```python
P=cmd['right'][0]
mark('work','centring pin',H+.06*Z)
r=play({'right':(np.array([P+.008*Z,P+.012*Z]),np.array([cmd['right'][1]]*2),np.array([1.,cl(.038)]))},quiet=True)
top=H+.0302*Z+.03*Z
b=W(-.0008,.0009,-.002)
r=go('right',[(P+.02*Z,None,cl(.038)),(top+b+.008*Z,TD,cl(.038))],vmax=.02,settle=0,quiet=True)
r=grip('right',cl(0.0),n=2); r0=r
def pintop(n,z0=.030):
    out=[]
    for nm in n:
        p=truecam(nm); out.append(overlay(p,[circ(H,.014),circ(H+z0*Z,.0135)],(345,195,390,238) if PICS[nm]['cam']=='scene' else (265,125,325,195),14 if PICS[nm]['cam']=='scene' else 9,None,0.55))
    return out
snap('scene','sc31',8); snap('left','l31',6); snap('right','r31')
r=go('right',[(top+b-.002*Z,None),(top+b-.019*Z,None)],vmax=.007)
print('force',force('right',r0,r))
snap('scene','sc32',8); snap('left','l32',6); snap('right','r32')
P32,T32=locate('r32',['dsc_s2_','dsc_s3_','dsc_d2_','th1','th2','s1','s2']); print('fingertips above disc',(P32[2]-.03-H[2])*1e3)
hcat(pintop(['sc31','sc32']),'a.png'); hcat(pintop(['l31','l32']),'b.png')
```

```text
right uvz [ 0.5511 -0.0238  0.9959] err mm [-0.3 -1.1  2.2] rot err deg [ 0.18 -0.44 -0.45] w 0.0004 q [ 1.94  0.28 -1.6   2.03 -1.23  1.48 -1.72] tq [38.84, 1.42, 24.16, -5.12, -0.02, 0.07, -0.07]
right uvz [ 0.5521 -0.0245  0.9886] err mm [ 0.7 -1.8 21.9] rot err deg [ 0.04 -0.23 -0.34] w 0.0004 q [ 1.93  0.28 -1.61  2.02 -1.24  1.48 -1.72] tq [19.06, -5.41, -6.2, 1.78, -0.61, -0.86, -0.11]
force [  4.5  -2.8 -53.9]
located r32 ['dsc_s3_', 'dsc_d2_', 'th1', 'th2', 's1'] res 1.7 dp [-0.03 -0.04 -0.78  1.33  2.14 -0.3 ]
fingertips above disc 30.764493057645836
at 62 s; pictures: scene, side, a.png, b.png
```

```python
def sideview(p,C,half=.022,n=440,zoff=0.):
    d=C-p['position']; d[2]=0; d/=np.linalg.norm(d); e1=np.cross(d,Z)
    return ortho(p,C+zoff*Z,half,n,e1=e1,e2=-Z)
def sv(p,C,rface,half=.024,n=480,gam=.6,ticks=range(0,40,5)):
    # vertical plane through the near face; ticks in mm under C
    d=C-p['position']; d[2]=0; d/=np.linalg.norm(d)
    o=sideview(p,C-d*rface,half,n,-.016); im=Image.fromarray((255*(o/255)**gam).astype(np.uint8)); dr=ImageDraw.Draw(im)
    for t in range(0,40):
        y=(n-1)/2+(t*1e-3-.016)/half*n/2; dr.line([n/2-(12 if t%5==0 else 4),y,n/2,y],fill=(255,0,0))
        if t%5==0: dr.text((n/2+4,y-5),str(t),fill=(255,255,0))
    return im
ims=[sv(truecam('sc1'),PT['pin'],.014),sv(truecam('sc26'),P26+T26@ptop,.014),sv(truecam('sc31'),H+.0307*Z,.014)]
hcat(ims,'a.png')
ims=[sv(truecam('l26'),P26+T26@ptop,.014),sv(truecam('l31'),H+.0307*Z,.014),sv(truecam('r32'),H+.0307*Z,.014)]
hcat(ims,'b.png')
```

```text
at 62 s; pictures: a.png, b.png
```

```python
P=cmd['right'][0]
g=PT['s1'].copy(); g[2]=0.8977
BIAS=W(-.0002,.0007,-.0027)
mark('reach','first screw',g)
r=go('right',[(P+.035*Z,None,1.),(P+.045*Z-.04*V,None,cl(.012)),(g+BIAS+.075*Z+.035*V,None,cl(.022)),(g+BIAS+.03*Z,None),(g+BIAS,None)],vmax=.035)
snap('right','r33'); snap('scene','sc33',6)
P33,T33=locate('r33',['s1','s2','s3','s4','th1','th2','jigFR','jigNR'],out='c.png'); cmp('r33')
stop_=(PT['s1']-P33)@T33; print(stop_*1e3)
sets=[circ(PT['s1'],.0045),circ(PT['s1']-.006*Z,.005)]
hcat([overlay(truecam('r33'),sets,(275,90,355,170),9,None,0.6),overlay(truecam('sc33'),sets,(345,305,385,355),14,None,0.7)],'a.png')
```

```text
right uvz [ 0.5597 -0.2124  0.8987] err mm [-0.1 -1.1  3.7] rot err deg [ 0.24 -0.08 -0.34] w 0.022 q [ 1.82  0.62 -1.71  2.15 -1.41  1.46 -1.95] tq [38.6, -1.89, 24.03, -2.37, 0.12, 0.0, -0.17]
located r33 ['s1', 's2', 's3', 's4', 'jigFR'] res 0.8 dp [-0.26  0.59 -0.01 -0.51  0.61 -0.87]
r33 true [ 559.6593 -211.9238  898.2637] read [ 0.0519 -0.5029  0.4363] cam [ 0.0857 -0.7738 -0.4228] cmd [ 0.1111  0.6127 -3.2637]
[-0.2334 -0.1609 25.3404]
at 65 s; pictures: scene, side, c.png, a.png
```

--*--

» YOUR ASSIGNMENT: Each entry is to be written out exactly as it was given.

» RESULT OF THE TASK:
```python
P=cmd['right'][0]
mark('work','centring pin',H+.06*Z)
r=play({'right':(np.array([P+.008*Z,P+.012*Z]),np.array([cmd['right'][1]]*2),np.array([1.,cl(.038)]))},quiet=True)
top=H+.0302*Z+.03*Z
b=W(-.0008,.0009,-.002)
r=go('right',[(P+.02*Z,None,cl(.038)),(top+b+.008*Z,TD,cl(.038))],vmax=.02,settle=0,quiet=True)
r=grip('right',cl(0.0),n=2); r0=r
def pintop(n,z0=.030):
    out=[]
    for nm in n:
        p=truecam(nm); out.append(overlay(p,[circ(H,.014),circ(H+z0*Z,.0135)],(345,195,390,238) if PICS[nm]['cam']=='scene' else (265,125,325,195),14 if PICS[nm]['cam']=='scene' else 9,None,0.55))
    return out
snap('scene','sc31',8); snap('left','l31',6); snap('right','r31')
r=go('right',[(top+b-.002*Z,None),(top+b-.019*Z,None)],vmax=.007)
print('force',force('right',r0,r))
snap('scene','sc32',8); snap('left','l32',6); snap('right','r32')
P32,T32=locate('r32',['dsc_s2_','dsc_s3_','dsc_d2_','th1','th2','s1','s2']); print('fingertips above disc',(P32[2]-.03-H[2])*1e3)
hcat(pintop(['sc31','sc32']),'a.png'); hcat(pintop(['l31','l32']),'b.png')
```

```text
right uvz [ 0.5511 -0.0238  0.9959] err mm [-0.3 -1.1  2.2] rot err deg [ 0.18 -0.44 -0.45] w 0.0004 q [ 1.94  0.28 -1.6   2.03 -1.23  1.48 -1.72] tq [38.84, 1.42, 24.16, -5.12, -0.02, 0.07, -0.07]
right uvz [ 0.5521 -0.0245  0.9886] err mm [ 0.7 -1.8 21.9] rot err deg [ 0.04 -0.23 -0.34] w 0.0004 q [ 1.93  0.28 -1.61  2.02 -1.24  1.48 -1.72] tq [19.06, -5.41, -6.2, 1.78, -0.61, -0.86, -0.11]
force [  4.5  -2.8 -53.9]
located r32 ['dsc_s3_', 'dsc_d2_', 'th1', 'th2', 's1'] res 1.7 dp [-0.03 -0.04 -0.78  1.33  2.14 -0.3 ]
fingertips above disc 30.764493057645836
at 62 s; pictures: scene, side, a.png, b.png
```

```python
def sideview(p,C,half=.022,n=440,zoff=0.):
    d=C-p['position']; d[2]=0; d/=np.linalg.norm(d); e1=np.cross(d,Z)
    return ortho(p,C+zoff*Z,half,n,e1=e1,e2=-Z)
def sv(p,C,rface,half=.024,n=480,gam=.6,ticks=range(0,40,5)):
    # vertical plane through the near face; ticks in mm under C
    d=C-p['position']; d[2]=0; d/=np.linalg.norm(d)
    o=sideview(p,C-d*rface,half,n,-.016); im=Image.fromarray((255*(o/255)**gam).astype(np.uint8)); dr=ImageDraw.Draw(im)
    for t in range(0,40):
        y=(n-1)/2+(t*1e-3-.016)/half*n/2; dr.line([n/2-(12 if t%5==0 else 4),y,n/2,y],fill=(255,0,0))
        if t%5==0: dr.text((n/2+4,y-5),str(t),fill=(255,255,0))
    return im
ims=[sv(truecam('sc1'),PT['pin'],.014),sv(truecam('sc26'),P26+T26@ptop,.014),sv(truecam('sc31'),H+.0307*Z,.014)]
hcat(ims,'a.png')
ims=[sv(truecam('l26'),P26+T26@ptop,.014),sv(truecam('l31'),H+.0307*Z,.014),sv(truecam('r32'),H+.0307*Z,.014)]
hcat(ims,'b.png')
```

```text
at 62 s; pictures: a.png, b.png
```

```python
P=cmd['right'][0]
g=PT['s1'].copy(); g[2]=0.8977
BIAS=W(-.0002,.0007,-.0027)
mark('reach','first screw',g)
r=go('right',[(P+.035*Z,None,1.),(P+.045*Z-.04*V,None,cl(.012)),(g+BIAS+.075*Z+.035*V,None,cl(.022)),(g+BIAS+.03*Z,None),(g+BIAS,None)],vmax=.035)
snap('right','r33'); snap('scene','sc33',6)
P33,T33=locate('r33',['s1','s2','s3','s4','th1','th2','jigFR','jigNR'],out='c.png'); cmp('r33')
stop_=(PT['s1']-P33)@T33; print(stop_*1e3)
sets=[circ(PT['s1'],.0045),circ(PT['s1']-.006*Z,.005)]
hcat([overlay(truecam('r33'),sets,(275,90,355,170),9,None,0.6),overlay(truecam('sc33'),sets,(345,305,385,355),14,None,0.7)],'a.png')
```

```text
right uvz [ 0.5597 -0.2124  0.8987] err mm [-0.1 -1.1  3.7] rot err deg [ 0.24 -0.08 -0.34] w 0.022 q [ 1.82  0.62 -1.71  2.15 -1.41  1.46 -1.95] tq [38.6, -1.89, 24.03, -2.37, 0.12, 0.0, -0.17]
located r33 ['s1', 's2', 's3', 's4', 'jigFR'] res 0.8 dp [-0.26  0.59 -0.01 -0.51  0.61 -0.87]
r33 true [ 559.6593 -211.9238  898.2637] read [ 0.0519 -0.5029  0.4363] cam [ 0.0857 -0.7738 -0.4228] cmd [ 0.1111  0.6127 -3.2637]
[-0.2334 -0.1609 25.3404]
at 65 s; pictures: scene, side, c.png, a.png
```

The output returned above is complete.